Some CEOs will go to great lengths to motivate their workers.

Take Mike Green, who jumped out of a plane at 14,500 feet to honor a bet he made with his team of software engineers. Green, president and CEO of InPower, a San Francisco maker of client-server human resources software, went skydiving on May 10 to deliver on a promise he made to his development team.

Green agreed to make the jump if developers delivered the InPower Pay 2.0 payroll application on time at the end of last year.

Green says he's really glad the developers met their deadline. 'Otherwise, I would have had to jump without a parachute!' he joked.


Hands-Off Operations

Virtual servers Inc. wants to free companies from the hassle and cost of owning their own network application servers. The service provider offers virtual World Wide Web, file transfer protocol, post office protocol, and other E-mail application services.

For $150-a-month you get 75 Mbytes of server space. Customers maintain control over their applications, with access to usage log files and other administrative utilities.

Virtual Servers was founded by Steve Jenkins and Jeremy Young, and is based in Provo, Utah.

A Web site is under construction at http://www.vservers.com/



Sure, Now He Tells Us

All the reengineering, technology development, and outsourcing of the past few years may have cut, instead of beefed up, America's corporate muscle, says Stephen Roach, a Morgan Stanley economist. Roach once saw those trends as big contributors to a productivity-led economic recovery.

"Maybe I went too far," Roach says in a report he issued this month.

It looks more likely that "the so-called productivity resurgence of recent years has been built on the back of slash-and-burn restructuring strategies that have put extraordinary pressures on the work force," he recently wrote.

Corporate America may now be too lean in both factories and skilled workers to grow-especially in light of the productive capacities of developing nations.

Roach says he's now rethinking the measures he's used in the past to gauge corporate productivity.

He also says companies must strive for a more sustainable form of productivity-and that gutting the work force isn't the answer.


Virtual Learning

Spectrum Virtual University is offering free summer classes to all comers over the Internet.
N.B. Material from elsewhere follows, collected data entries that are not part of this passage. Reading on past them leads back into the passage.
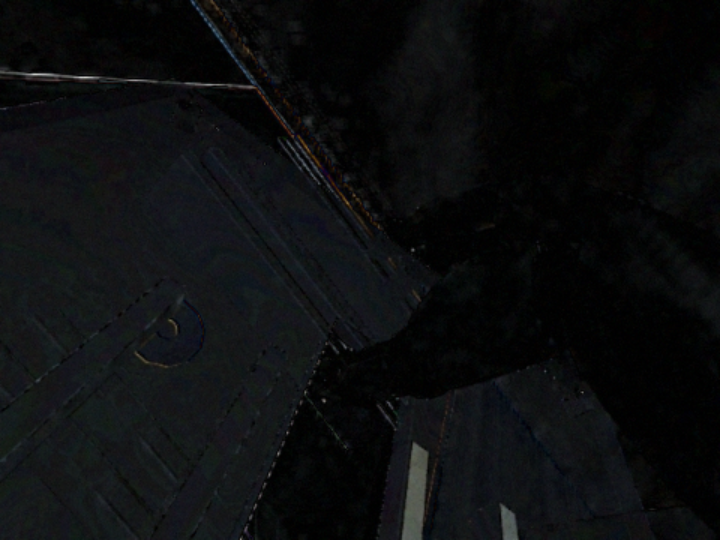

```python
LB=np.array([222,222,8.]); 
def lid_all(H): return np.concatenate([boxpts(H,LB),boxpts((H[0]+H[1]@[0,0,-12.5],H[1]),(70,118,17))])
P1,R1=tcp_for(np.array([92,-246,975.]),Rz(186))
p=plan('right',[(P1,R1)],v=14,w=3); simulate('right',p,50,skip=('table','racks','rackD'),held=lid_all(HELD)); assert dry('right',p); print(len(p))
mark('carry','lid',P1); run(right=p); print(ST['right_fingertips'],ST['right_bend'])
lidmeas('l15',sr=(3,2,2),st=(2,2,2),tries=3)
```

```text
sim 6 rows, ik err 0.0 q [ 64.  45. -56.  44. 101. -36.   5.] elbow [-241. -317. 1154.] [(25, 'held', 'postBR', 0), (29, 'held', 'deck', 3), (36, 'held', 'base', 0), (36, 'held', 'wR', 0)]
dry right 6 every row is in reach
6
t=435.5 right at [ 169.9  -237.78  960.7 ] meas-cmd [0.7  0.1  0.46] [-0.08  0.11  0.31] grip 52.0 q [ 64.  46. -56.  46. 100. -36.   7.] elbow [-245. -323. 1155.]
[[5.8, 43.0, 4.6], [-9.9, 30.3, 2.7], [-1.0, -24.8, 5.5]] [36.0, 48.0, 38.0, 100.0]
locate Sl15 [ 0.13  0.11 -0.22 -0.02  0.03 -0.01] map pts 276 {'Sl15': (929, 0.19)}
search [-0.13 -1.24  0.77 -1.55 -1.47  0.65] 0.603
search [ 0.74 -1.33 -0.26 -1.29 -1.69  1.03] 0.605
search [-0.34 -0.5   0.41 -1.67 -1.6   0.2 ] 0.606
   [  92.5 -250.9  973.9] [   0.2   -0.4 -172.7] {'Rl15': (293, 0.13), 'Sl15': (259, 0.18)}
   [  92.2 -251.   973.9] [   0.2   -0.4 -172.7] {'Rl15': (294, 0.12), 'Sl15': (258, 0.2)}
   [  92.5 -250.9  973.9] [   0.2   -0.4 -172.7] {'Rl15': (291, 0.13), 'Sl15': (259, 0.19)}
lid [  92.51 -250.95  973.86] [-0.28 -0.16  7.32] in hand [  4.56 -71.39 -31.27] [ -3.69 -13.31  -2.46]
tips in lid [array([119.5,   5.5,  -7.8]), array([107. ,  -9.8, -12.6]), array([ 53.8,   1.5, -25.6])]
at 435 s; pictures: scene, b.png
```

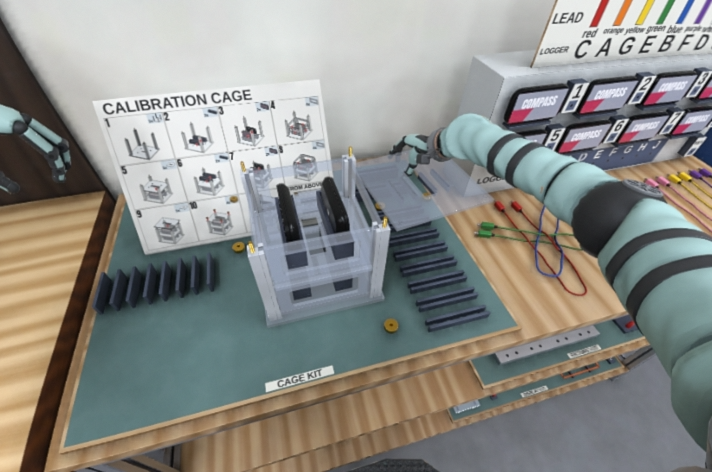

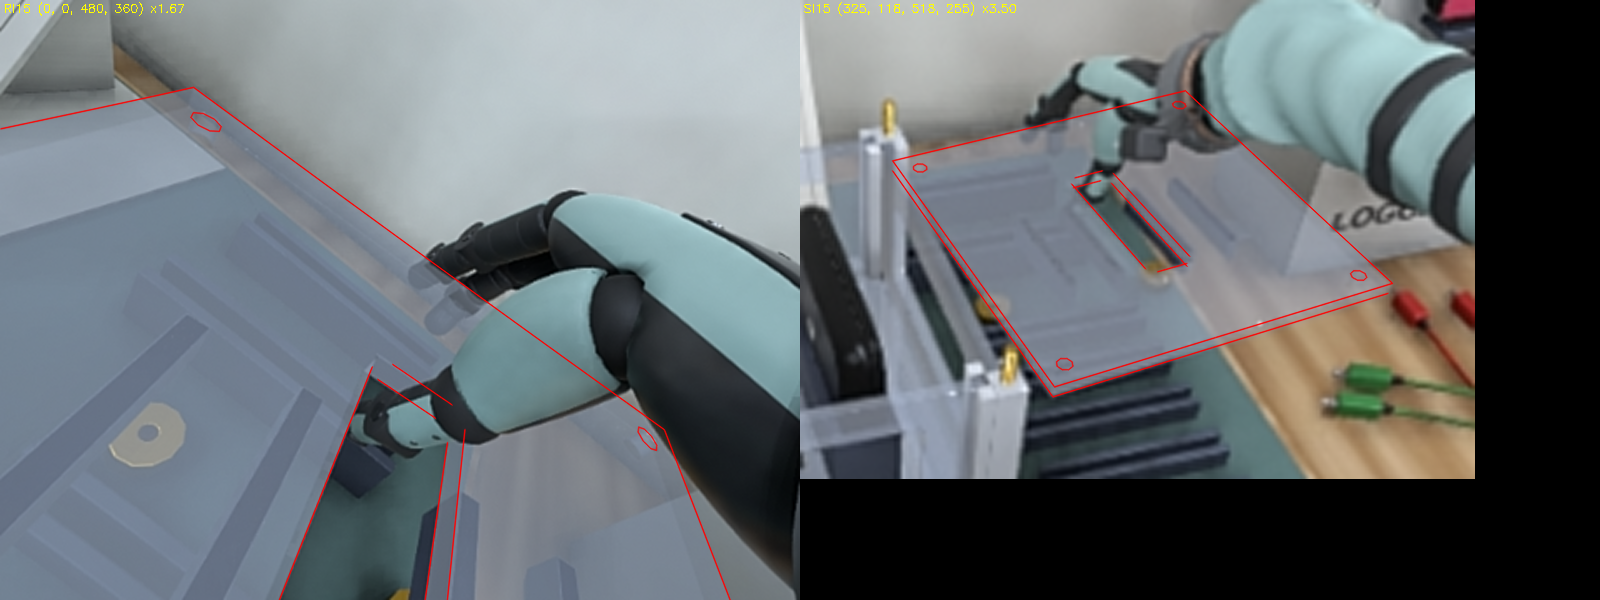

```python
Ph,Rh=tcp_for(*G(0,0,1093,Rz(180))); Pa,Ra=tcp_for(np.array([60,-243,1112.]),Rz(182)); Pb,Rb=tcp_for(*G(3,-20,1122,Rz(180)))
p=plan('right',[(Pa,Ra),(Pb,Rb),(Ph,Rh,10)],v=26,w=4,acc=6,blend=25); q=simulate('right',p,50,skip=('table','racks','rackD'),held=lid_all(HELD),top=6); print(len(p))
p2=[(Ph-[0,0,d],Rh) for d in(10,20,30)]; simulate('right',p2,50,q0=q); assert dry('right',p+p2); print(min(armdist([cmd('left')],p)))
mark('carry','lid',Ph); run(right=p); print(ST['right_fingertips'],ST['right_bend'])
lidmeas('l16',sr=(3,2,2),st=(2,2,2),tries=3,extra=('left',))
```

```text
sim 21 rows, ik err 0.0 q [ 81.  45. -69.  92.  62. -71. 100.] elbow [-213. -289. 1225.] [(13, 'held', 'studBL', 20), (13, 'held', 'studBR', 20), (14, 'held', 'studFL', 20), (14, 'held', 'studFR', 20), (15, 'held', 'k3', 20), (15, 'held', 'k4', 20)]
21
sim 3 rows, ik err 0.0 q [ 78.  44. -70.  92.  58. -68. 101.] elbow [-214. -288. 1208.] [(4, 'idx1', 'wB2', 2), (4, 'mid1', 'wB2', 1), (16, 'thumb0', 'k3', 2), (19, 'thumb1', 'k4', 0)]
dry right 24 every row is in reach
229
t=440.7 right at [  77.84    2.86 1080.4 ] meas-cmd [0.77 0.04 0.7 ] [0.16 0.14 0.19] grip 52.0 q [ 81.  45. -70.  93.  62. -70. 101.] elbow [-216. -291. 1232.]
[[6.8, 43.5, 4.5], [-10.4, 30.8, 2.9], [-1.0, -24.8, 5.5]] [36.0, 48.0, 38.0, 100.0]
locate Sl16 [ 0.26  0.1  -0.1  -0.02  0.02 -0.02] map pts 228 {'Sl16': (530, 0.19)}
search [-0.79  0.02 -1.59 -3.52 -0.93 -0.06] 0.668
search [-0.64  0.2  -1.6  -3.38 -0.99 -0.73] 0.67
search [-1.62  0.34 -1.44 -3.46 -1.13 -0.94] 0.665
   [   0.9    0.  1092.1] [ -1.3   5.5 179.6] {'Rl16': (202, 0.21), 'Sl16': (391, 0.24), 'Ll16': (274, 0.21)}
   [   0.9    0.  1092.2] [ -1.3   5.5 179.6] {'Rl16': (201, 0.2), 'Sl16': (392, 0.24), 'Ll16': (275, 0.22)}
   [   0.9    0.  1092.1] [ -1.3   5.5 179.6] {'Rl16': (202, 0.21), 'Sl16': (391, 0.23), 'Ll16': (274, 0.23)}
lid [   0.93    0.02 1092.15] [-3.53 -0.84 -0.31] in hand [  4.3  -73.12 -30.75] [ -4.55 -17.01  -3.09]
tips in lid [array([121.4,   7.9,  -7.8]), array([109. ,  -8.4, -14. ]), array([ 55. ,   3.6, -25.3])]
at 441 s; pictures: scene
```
Courses range from Internet basics to the intricacies of the file transfer protocol and Telnet. There's also a hands-on workshop that will show you how to "Build The Ultimate Web Site."

The enrollment deadline is June 14 and classes are scheduled to begin June 24. Classes run for eight weeks.

You can visit the virtual campus on the World Wide Web at: http://horizons.org . While you're there, fill out the brief online enrollment form.


Log On, Think Positive


A Herndon, Va., software maker wants to help companies communicate more effectively with workers. Toward that end, SoftReach just released NetReach version 2.0, a network-based screen-saver that includes 30 themes for motivating and enlightening employees. The screen saver messages cover topics ranging from business ethics and information security to interpersonal skills and workplace safety practices.

A development kit, due out in the third quarter, will let users customize the messages that employees see on their PC monitors.

But this raises a question: Will workers see these messages as an edifying contribution to their day-or an intrusion into their private workspace?



Desktop Video Browsing

The folks who brought you the Mosaic Web browser are developing an enhancement that will allow users to view real-time video over the Internet from within their browsers. Dubbed Vosaic, the technology is being developed at the University of Illinois at Urbana-Champaign.

The beta code includes a client add-on for integrating video and audio into HTML files, the Video Datagram Protocol for sending continuous media over the Internet, and an audio/ video server prototy pe for managing large files.

Users with a T1 connection will see standard full-motion video, while those with a 28.8-Kbps link will get about six frames per second.

The client software allows for embedded hyperlinks within the video stream, and video compression. The server supports full VCR operation, allowing users to fast forward, rewind, pause and record video images.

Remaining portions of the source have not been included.